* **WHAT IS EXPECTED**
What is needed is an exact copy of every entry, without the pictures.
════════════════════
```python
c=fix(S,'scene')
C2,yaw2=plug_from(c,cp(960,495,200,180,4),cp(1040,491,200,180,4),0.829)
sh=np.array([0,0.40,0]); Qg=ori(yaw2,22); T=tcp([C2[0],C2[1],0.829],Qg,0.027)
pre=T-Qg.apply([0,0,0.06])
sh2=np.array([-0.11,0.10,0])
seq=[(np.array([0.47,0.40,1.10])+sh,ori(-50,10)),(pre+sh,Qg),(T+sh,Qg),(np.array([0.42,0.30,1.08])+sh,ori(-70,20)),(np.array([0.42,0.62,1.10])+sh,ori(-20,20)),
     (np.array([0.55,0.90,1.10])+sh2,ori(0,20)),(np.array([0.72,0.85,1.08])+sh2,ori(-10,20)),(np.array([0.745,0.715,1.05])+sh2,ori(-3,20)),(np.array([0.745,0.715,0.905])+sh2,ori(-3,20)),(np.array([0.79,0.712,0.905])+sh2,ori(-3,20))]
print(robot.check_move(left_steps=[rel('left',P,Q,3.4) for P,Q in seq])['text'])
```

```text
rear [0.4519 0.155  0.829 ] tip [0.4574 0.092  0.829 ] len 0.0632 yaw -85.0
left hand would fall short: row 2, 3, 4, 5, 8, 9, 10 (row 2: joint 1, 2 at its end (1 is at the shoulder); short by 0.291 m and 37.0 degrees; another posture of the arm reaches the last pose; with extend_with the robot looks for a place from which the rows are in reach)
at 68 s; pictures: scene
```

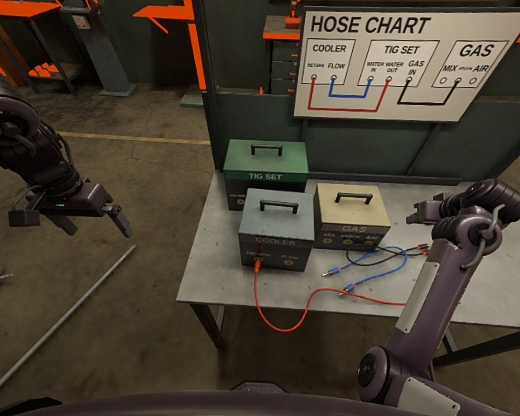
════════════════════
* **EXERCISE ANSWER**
```python
c=fix(S,'scene')
C2,yaw2=plug_from(c,cp(960,495,200,180,4),cp(1040,491,200,180,4),0.829)
sh=np.array([0,0.40,0]); Qg=ori(yaw2,22); T=tcp([C2[0],C2[1],0.829],Qg,0.027)
pre=T-Qg.apply([0,0,0.06])
sh2=np.array([-0.11,0.10,0])
seq=[(np.array([0.47,0.40,1.10])+sh,ori(-50,10)),(pre+sh,Qg),(T+sh,Qg),(np.array([0.42,0.30,1.08])+sh,ori(-70,20)),(np.array([0.42,0.62,1.10])+sh,ori(-20,20)),
     (np.array([0.55,0.90,1.10])+sh2,ori(0,20)),(np.array([0.72,0.85,1.08])+sh2,ori(-10,20)),(np.array([0.745,0.715,1.05])+sh2,ori(-3,20)),(np.array([0.745,0.715,0.905])+sh2,ori(-3,20)),(np.array([0.79,0.712,0.905])+sh2,ori(-3,20))]
print(robot.check_move(left_steps=[rel('left',P,Q,3.4) for P,Q in seq])['text'])
```

```text
rear [0.4519 0.155  0.829 ] tip [0.4574 0.092  0.829 ] len 0.0632 yaw -85.0
left hand would fall short: row 2, 3, 4, 5, 8, 9, 10 (row 2: joint 1, 2 at its end (1 is at the shoulder); short by 0.291 m and 37.0 degrees; another posture of the arm reaches the last pose; with extend_with the robot looks for a place from which the rows are in reach)
at 68 s; pictures: scene
```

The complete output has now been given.